Decline Crunch
Starting position:
Lie flat on the inclined bench and secure your legs at the end of the bench (shoulder-width apart). Place your hands lightly on either side of your head, keeping your elbows out.
Exercise:
Begin to roll your upper back (scapula) from the bench. Rest your lower back on the bench. While contracting your abdominal muscles, your scapula should come up off the bench completely. As you breathe in, go back down in the same way. Breathe out as you go up. Repeat as required. Keep your elbows out and maintain scapular contraction.
Note:
Along with correct breathing, maintain a neutral pelvis position to avoid overarching your lower back (lordosis).
Concentrate on abdominal breathing!
Do not jerk and focus on correct abdominal contraction.
Recommendation:
To eliminate overarching your lower back, put your pelvis in a neutral position and push the small of your back down into the floor.

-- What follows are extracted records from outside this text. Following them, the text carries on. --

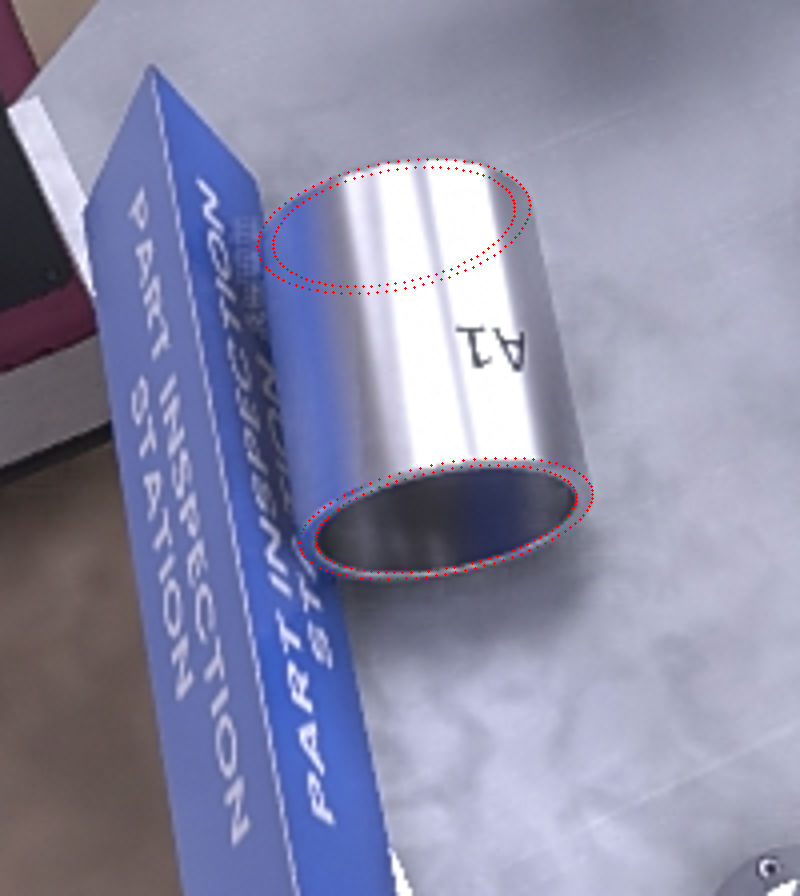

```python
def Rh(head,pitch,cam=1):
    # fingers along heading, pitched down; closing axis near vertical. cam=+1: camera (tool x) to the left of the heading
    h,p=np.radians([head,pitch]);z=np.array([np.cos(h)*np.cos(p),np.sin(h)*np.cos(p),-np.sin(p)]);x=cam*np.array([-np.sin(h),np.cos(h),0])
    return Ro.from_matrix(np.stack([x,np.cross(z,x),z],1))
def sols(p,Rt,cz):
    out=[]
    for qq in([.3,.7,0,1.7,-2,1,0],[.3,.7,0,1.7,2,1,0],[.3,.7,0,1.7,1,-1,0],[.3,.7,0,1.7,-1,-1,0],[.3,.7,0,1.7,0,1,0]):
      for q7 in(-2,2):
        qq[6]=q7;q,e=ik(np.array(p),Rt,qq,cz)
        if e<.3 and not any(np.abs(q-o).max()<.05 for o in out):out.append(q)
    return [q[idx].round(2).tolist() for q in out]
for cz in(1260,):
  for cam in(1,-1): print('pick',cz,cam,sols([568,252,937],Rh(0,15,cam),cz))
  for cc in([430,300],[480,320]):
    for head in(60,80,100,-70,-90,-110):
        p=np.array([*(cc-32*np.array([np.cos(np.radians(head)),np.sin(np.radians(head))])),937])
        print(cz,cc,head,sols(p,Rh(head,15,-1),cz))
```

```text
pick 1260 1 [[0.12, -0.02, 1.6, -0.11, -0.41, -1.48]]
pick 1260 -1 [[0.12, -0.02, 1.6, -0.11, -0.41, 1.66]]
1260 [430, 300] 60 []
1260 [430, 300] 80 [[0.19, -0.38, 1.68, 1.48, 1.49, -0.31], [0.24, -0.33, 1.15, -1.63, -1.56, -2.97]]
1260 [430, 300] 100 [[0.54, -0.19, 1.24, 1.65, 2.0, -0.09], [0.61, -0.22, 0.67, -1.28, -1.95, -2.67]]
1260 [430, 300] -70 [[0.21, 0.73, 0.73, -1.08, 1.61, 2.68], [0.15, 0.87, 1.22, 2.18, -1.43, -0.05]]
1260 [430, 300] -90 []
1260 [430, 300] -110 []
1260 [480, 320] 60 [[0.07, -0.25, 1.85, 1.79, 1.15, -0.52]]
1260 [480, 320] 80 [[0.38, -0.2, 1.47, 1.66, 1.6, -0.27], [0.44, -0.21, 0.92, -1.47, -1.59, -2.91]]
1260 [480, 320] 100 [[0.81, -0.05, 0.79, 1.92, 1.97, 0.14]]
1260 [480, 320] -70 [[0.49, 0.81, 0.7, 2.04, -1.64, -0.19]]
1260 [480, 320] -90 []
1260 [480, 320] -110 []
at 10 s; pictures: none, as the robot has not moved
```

This is a variation of crunches: lying on decline platform makes the exercise harder and it is also possible to lift the body higher thus making use of longer trajectory.
Hands can be either on the side of the head (touching the ears) or above the trunk, especially if you choose to hold a plate in stretched hands.
Holding a plate (or other weight) behind the head or locking the fingers behind the head can cause lower back problems as the head is being pushed forward.
Notice: there is a difference between crunches and sit-ups. In sit-ups you lift your upper body completely into or very close to sitting position. This movement is mainly strengthening internal muscle called psoas, not the external visible abdominal muscles.